South Korean President Park Geun-hye releases a statement of apology to the public during a news conference at the Presidential Blue House in Seoul, South Korea, October 25, 2016. [Photo/Agencies]

SEOUL - South Korean President Park Geun-hye's approval rating dropped to the lowest since her inauguration in February 2013 on mounting controversy over Choi Soon-sil, the president's longtime confidant suspected of intervening in state affairs.

Park's approval rating stood at 21.2 percent this week, down 7.3 percentage points from the previous week, a survey by a local pollster Realmeter showed on Thursday.

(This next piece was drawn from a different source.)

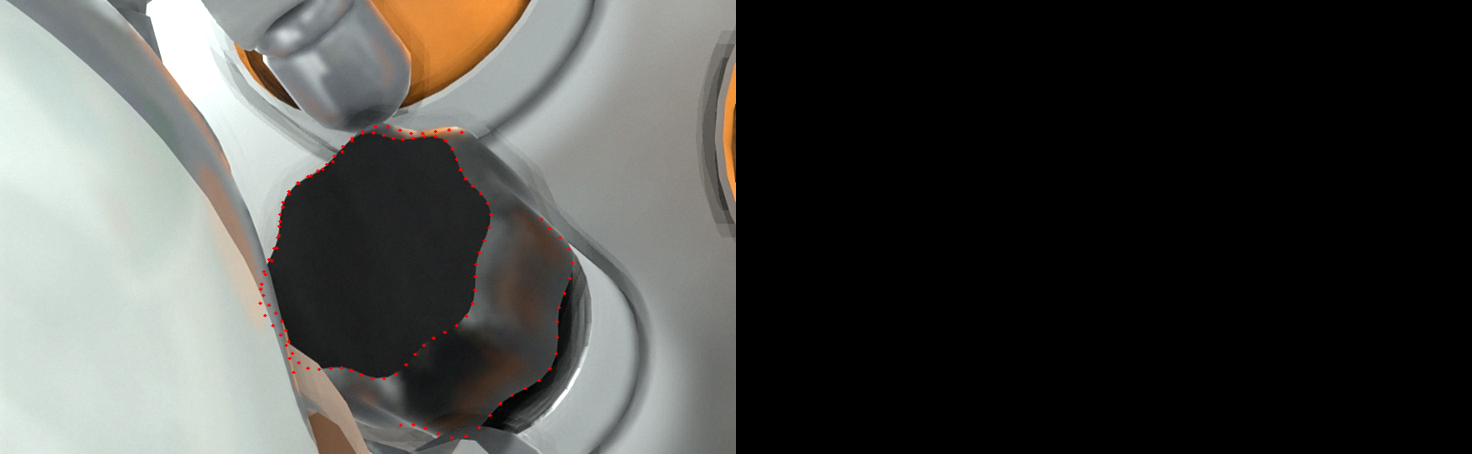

The survey was conducted on 1,528 adults between Monday and Wednesday.

Wednesday's daily survey tumbled to 17.5 percent, marking the first time that the president's support rate fell below 20 percent.

The pollster said Park's approval rating posted the lowest in almost all of regions, ages and ideological preferences, noting that those in their 60s or older living in southeastern regions, a major base of support for Park, turned their backs severely.

Park's loss of key supporters came amid mounting controversy over Choi who has been at the center of a political scandal arising from the establishment of Mir and K-Sports foundations.

The foundations gained an unprecedentedly quick approval of their establishments, with tens of millions of U.S. dollars in donations coming from major conglomerates, including Samsung and Hyundai.

Choi was suspected of misusing the foundations and exerting her influence in order to gain business favors for her partners and preferable treatment for her daughter.

President Park made a public apology on Tuesday following a report of local cable channel JTBC that Choi had accessed speeches of the president even before they were actually delivered. It triggered speculation about Choi's editing of the president's speeches, which give a direction of state management.